外装・増築計画|“塔の姿”を活かしつつ、発電外皮へ

水の塔外装を活かしつつ増築されたAquaturm Hotelの外観
左の連結ボリュームが増築部。黒い外装パネルは発電用ソーラーパネル(非発電面は意匠連続性のためダミーを採用)。
門型フレームが象徴となるエントランスと水堀
門型フレームがエントランスを象徴化。外周の水堀は外皮冷却に寄与(夏季に水の熱容量で温度上昇を抑制)。

環境設備|発電・蓄熱・熱利用の“多層化”

外装に組み込まれた太陽熱温水パネル
太陽熱温水パネルを外皮に組み込み、給湯・暖房負荷を低減。
設計者による太陽熱パネルの解説
設計者によるパネル構成・配管系の説明。外皮一体型の集熱・発電が特徴。
機械室での設備機器解説の様子
機械室での系統解説。
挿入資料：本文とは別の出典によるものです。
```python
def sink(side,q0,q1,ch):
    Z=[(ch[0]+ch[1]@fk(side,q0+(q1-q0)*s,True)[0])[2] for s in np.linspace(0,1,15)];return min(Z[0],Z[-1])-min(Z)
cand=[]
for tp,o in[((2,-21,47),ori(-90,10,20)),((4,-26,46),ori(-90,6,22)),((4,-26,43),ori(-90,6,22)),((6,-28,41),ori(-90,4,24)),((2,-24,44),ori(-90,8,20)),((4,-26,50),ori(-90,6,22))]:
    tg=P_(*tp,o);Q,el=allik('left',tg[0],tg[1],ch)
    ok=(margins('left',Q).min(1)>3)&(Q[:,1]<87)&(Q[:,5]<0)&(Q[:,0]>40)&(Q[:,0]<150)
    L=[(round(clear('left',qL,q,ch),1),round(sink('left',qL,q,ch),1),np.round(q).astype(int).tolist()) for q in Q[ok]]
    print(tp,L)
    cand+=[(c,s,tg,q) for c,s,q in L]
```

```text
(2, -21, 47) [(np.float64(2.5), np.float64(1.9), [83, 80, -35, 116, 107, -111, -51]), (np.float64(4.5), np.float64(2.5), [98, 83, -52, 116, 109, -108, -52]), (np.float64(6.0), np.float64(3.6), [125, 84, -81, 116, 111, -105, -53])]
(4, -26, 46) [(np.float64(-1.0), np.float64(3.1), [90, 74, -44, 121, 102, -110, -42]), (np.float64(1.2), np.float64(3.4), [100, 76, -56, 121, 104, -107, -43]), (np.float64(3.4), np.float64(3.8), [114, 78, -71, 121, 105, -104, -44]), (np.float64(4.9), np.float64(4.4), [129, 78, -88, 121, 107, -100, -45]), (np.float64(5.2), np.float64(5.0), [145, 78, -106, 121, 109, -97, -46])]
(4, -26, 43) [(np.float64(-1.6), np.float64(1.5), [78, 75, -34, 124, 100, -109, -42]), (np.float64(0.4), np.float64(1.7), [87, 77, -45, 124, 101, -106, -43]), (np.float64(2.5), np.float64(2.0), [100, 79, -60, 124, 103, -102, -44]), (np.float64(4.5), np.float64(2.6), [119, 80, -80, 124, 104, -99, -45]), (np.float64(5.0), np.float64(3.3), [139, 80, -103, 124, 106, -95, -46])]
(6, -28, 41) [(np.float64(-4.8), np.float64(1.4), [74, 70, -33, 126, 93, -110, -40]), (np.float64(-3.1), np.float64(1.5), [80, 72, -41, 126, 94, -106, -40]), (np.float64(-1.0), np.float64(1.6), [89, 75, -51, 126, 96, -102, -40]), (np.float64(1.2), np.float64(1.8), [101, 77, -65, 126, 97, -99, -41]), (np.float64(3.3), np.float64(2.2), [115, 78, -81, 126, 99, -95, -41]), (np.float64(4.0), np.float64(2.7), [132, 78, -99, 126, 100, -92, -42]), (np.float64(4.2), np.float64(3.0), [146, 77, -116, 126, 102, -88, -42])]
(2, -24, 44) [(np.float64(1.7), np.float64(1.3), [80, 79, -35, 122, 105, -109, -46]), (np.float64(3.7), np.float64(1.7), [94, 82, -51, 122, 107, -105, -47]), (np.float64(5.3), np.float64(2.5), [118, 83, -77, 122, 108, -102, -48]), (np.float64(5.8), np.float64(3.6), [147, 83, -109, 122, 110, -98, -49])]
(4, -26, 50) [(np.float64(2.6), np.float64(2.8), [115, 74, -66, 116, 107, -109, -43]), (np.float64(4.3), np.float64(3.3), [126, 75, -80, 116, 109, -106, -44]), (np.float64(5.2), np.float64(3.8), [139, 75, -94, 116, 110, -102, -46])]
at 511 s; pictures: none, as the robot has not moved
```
発電・蓄熱・空調を階層的に最適化
太陽光発電の蓄電池ユニット
蓄電池で需要ピークを平準化。売電・自家消費をバランス制御。
発電・消費・売電状況を可視化するモニター
リアルタイムの発電・消費・売電モニター。発電分で必要電力を賄い、余剰は売電。

配管・給湯・空調|メンテナンス性を高める“見える設計”

サプライ・リターンのダクト経路
空調のサプライ/リターンダクト。タワー計画ならではの立体配管計画。
客室ごとに分散配置された給湯設備
廊下側に分散配置された客室給湯ユニット。点検性と更新性を両立。

最上階体験|タワー型ホテルが切り取る風景

最上階VIPルームのバルコニーから望む街のパノラマ
最上階VIPルームのバルコニーからの眺望。塔の垂直性が都市景観を編集する。

既存ストックの構造・形状ポテンシャルを読み替え、外皮を発電・集熱のアクティブレイヤーに転換。さらに水堀や分散設備で運用・更新を最適化。
用途変更(コンバージョン)と環境設計を高次元で統合した、示唆に富むプロジェクトでした。